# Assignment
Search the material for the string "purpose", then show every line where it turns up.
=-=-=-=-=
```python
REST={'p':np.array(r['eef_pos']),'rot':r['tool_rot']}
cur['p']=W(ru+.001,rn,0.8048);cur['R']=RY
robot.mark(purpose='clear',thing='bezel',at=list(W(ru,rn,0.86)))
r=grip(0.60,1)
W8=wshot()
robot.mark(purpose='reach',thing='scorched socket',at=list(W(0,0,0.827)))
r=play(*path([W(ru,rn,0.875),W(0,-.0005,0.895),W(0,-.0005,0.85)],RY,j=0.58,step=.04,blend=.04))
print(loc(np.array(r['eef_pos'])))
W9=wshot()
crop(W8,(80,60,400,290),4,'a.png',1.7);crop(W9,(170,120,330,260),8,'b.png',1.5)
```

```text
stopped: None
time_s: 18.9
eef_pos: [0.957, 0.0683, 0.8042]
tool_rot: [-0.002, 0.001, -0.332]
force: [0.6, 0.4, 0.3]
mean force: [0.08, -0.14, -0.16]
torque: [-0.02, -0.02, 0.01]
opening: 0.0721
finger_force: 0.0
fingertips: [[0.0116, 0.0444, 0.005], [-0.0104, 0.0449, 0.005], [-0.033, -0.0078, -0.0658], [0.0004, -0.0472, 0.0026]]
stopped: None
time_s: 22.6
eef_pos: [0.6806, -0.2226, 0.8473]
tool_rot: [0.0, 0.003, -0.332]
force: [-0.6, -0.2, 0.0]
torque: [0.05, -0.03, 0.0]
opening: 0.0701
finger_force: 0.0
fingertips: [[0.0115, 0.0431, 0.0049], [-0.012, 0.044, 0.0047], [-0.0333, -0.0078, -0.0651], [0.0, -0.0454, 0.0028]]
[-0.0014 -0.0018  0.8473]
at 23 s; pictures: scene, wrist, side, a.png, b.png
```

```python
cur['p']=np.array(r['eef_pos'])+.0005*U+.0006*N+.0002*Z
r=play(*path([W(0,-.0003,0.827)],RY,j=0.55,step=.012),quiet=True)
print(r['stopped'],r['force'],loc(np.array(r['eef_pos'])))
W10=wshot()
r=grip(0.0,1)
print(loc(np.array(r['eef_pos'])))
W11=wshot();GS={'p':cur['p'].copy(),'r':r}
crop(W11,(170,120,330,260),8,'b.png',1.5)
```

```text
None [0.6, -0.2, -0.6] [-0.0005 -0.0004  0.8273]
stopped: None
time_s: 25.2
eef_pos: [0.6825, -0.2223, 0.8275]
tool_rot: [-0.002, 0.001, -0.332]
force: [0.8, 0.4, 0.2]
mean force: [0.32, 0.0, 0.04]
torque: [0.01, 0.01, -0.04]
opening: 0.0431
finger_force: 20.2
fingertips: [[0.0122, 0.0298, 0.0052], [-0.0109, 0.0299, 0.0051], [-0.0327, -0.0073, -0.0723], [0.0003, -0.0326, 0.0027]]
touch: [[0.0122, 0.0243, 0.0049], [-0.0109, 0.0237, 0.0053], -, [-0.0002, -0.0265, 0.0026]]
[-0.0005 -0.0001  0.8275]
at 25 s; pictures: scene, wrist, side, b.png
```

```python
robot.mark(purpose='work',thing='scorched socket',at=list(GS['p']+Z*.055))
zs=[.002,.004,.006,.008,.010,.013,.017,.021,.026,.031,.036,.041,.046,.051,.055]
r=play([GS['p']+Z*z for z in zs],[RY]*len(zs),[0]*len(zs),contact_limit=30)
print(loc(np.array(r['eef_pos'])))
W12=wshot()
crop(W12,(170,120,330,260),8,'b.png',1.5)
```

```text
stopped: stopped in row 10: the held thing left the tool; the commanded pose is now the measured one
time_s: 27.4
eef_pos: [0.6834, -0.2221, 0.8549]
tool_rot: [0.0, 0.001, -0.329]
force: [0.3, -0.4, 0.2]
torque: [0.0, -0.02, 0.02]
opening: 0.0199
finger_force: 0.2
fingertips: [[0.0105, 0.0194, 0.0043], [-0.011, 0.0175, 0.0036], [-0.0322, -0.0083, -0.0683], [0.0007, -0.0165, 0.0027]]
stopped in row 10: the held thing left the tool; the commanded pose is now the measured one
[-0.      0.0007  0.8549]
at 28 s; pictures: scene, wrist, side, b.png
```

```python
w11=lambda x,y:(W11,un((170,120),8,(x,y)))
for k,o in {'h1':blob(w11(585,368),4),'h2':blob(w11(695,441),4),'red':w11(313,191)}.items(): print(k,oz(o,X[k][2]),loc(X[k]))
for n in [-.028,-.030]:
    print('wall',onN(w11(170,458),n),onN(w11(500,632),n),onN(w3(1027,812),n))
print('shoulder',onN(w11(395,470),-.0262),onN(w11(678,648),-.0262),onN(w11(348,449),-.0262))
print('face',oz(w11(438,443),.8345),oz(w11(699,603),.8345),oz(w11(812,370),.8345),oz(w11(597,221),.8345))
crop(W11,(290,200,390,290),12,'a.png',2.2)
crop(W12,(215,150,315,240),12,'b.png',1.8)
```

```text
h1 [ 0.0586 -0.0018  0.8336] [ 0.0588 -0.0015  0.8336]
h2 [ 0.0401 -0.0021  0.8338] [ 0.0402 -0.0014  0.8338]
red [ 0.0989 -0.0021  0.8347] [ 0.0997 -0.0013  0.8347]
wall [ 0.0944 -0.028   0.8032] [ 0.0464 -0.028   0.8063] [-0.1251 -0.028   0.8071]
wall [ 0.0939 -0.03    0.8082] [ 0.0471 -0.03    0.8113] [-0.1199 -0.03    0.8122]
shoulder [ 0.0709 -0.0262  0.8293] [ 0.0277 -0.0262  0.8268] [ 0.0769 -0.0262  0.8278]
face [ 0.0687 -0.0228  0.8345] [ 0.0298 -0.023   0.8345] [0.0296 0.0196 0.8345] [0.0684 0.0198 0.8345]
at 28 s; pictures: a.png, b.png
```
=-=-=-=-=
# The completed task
robot.mark(purpose='clear',thing='bezel',at=list(W(ru,rn,0.86)))
robot.mark(purpose='reach',thing='scorched socket',at=list(W(0,0,0.827)))
robot.mark(purpose='work',thing='scorched socket',at=list(GS['p']+Z*.055))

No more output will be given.